Professional pivots 
  • The VP and general manager of generative AI at Amazon has peaced out to work for Siemens. He led AI product strategy at AWS but surely an AI agent can do his job, no? A fun fact in the article: In its efforts to lure OpenAI employees away, Meta has been offering $100M sign-on bonuses. That was not a typo.
  • Snowflake snatched away the AWS Managing Director of Industries and Solutions. Also out the door after 17 years is Kevin Miller, the AWS Global Data Center VP. 
New stuff  
  • New solutions and services from AWS this month include OracleDatabase@AWS, which is generally available in some US Regions; AWS Builder Center, a new online hub where AWS users can share ideas, access learning resources, join community programs, and vote on feature requests; and Kiro, which will help developers write code from AI.
  • Ten years ago, I was getting these terrible ice pick headaches deep in my dome piece and I went to the doctor, and he was like it’s probably scalp pain. I said no, it isn’t. Then he said oh it’s probably anxiety. I said no, it isn’t. Then I got a CT scan and it was a brain tumor! True story! So when Microsoft says a study showed its AI can diagnose 400% better than doctors, not only do I believe them, but I would add to the list of other things that can out-diagnose many doctors: balls of lint, naked mole rats, rocks.
  • While Microsoft AI is diagnosing you instead of a doctor, AWS can help with surgery. AWS, NVIDIA, and Johnson & Johnson have launched the Polyphonic AI Fund for Surgery, a grant program for building AI tools aimed at improving care before, during, and after operations. (Just don’t sprinkle any of that J&J powder on my organs. Or their hip implants. Or their birth control. Or Risperdal. Actually, yes to the Risperdal.)

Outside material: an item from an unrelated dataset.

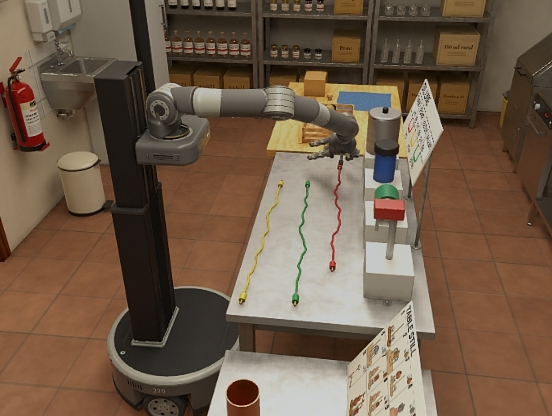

  • The AWS Summit in New York was home to several announcements, starting with Amazon Bedrock AgentCore. It’s a modular, enterprise-grade platform that enables organizations to deploy, manage, and scale secure AI agents at production-level. The underlying advantage is that it “bridges the critical gap between proof of concept and production for AI agents.”
  • Other announcements of note: A $100M investment in agentic AI developments through the AWS Generative AI Innovation Center and a new AI agent Marketplace, in partnership with Anthropic. An update to Copilot Vision for Windows will allow the tool to see everything that’s on your screen, including browser windows.

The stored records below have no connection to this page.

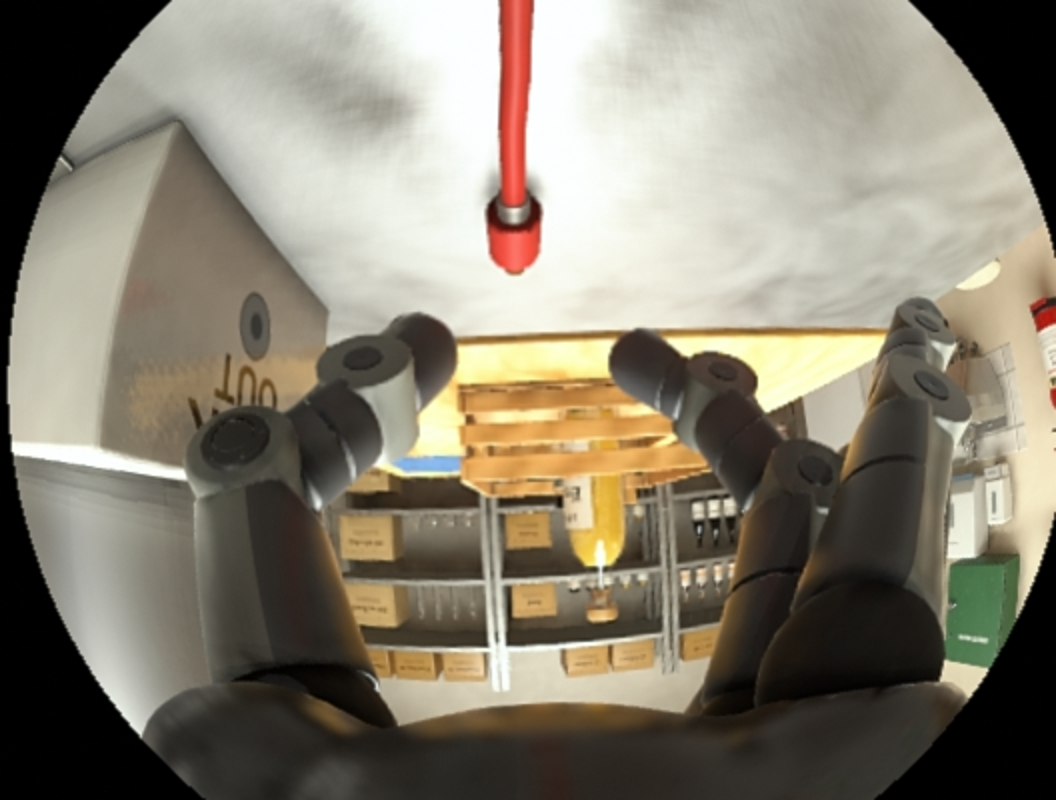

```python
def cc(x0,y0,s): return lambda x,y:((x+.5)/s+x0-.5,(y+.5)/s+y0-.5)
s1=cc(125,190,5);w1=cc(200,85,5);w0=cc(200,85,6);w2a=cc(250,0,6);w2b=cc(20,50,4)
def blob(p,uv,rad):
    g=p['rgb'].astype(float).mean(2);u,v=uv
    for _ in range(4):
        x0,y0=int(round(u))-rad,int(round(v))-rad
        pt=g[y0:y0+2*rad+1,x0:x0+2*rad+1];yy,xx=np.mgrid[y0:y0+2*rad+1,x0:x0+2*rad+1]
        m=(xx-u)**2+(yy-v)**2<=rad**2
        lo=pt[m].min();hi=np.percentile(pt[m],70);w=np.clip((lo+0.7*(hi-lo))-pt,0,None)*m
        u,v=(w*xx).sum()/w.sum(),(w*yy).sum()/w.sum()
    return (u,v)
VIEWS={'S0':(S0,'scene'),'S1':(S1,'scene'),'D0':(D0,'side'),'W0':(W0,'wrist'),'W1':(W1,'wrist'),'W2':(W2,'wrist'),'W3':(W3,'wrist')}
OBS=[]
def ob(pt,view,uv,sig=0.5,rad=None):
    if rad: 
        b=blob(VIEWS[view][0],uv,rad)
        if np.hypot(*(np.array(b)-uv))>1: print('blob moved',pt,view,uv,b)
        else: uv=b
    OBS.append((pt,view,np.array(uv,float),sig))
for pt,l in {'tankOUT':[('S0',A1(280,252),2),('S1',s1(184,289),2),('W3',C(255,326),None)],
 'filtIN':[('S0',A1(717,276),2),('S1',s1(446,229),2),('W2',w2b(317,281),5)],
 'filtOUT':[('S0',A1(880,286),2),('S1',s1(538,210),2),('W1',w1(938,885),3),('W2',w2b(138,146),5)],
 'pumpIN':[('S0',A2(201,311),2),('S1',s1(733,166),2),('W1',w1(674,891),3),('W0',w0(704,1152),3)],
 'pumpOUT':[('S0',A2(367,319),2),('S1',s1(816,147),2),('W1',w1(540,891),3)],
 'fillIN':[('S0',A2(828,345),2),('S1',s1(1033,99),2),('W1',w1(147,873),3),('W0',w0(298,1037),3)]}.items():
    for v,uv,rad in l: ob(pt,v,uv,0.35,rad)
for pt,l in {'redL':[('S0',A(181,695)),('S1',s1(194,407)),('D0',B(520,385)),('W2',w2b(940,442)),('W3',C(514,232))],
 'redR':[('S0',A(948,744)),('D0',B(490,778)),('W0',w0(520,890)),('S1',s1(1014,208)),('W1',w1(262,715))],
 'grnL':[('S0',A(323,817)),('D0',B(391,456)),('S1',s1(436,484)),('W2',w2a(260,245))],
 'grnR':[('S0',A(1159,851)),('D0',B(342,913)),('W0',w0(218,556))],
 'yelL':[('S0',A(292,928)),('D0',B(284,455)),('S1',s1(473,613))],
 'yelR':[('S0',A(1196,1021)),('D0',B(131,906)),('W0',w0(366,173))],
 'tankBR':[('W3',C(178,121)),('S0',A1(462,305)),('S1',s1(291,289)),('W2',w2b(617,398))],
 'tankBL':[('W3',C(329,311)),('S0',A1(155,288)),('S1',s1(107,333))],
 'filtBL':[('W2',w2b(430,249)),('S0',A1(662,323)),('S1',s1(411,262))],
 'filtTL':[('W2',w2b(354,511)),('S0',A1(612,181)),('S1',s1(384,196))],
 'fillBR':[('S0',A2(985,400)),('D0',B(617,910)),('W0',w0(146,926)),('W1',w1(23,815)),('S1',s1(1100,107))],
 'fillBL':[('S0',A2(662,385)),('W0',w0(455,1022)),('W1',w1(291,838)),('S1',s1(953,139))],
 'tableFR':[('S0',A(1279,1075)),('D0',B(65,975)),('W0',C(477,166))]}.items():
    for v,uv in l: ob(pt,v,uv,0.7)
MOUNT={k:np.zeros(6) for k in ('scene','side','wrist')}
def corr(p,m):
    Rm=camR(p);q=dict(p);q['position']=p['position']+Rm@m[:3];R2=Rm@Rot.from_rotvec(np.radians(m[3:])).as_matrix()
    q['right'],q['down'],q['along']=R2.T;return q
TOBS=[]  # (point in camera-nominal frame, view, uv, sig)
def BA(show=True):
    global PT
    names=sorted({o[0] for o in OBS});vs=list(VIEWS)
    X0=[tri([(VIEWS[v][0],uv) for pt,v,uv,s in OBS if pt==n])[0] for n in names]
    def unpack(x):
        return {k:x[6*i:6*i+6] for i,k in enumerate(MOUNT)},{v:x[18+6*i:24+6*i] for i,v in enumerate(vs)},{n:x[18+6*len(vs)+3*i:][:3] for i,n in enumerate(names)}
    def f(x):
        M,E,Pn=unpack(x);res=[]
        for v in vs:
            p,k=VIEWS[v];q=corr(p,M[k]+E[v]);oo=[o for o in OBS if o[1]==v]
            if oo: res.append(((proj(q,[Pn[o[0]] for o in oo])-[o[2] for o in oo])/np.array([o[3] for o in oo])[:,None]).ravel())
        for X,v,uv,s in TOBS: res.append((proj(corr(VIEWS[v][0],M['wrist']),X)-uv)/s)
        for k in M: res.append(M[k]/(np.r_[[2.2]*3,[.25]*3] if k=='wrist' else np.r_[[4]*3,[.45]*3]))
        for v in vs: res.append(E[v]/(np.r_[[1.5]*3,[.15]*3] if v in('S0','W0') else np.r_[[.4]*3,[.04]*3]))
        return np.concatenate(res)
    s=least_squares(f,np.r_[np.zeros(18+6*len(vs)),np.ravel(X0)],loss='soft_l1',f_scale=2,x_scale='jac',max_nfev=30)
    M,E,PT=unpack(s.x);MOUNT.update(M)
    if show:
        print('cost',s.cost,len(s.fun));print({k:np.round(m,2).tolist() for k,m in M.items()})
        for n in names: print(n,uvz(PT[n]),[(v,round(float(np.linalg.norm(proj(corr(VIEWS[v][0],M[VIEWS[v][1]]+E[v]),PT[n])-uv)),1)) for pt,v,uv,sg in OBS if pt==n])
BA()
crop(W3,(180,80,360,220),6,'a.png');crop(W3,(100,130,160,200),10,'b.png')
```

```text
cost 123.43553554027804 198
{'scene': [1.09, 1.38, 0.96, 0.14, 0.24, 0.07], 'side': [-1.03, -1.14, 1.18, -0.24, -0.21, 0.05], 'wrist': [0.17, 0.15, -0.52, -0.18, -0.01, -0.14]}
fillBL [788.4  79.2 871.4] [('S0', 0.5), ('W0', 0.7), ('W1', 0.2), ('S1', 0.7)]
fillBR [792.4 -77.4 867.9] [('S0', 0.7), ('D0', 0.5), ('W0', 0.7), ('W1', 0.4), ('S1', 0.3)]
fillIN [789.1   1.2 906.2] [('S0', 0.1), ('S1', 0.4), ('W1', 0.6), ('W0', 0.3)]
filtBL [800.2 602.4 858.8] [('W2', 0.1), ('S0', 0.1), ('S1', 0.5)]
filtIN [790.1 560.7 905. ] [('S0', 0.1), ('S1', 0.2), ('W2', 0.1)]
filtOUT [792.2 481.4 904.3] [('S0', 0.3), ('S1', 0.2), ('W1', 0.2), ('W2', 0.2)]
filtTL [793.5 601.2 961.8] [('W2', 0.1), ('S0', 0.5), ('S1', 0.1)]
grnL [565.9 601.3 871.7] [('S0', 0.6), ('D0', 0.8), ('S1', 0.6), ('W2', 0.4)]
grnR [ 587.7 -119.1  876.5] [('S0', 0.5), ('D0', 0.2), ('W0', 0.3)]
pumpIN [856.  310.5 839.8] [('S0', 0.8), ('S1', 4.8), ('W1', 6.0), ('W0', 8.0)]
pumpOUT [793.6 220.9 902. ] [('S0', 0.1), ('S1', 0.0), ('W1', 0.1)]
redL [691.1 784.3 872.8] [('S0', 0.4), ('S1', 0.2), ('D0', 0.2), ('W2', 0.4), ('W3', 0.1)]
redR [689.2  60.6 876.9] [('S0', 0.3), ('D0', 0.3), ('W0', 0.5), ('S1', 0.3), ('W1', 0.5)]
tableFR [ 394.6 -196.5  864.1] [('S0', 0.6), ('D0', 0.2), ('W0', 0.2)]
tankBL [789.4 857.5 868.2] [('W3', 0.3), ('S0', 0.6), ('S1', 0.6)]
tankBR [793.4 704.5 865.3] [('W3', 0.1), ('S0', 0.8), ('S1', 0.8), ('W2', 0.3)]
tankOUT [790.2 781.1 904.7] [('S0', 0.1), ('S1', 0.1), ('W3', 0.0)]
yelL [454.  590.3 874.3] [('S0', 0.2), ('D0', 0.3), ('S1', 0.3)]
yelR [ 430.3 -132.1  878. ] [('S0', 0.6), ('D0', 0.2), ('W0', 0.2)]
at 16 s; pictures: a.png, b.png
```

  • Microsoft, OpenAI, and Anthropic created The National Academy of AI Instruction to train 400,000 K-12 teachers on AI over the next five years, with a flagship campus in NYC.
  • Project Rainier from AWS is a colossal, highly efficient “AI supercomputer” that links hundreds of thousands of custom Trainium2 chips across multiple data centers. This will give AI developers like Anthropic about 5x more power (isn’t that exactly what tech companies need right now?) to train next generation models. 
  • Blaxel thinks AWS and Microsoft don’t have the right infrastructure to handle AI agents at scale—and it’s already seeing significant traction. Palantir is also going toe-to-toe with AWS by offering an integrated platform for building sophisticated data and AI applications.  
Ma’am, I’m going to have to call security 
  • SharePoint servers, including those belonging to governments around the world, healthcare providers, and energy companies, came under attack and a “broad level of compromise” this month when hackers took advantage of an “undisclosed digital weakness” discovered by a third-party security firm. At least 50 servers have been successfully compromised, leading Palo Alto Networks to describe this ongoing issue as a “high-severity, high-urgency threat.” 
  • To get around a government requirement that only US citizens with security clearances may access Defense Department data, Microsoft used a workaround: “digital escorts” that carried out tasks from engineers in China on sensitive Pentagon cloud systems—even though many of these escorts didn’t understand how to catch potential threats.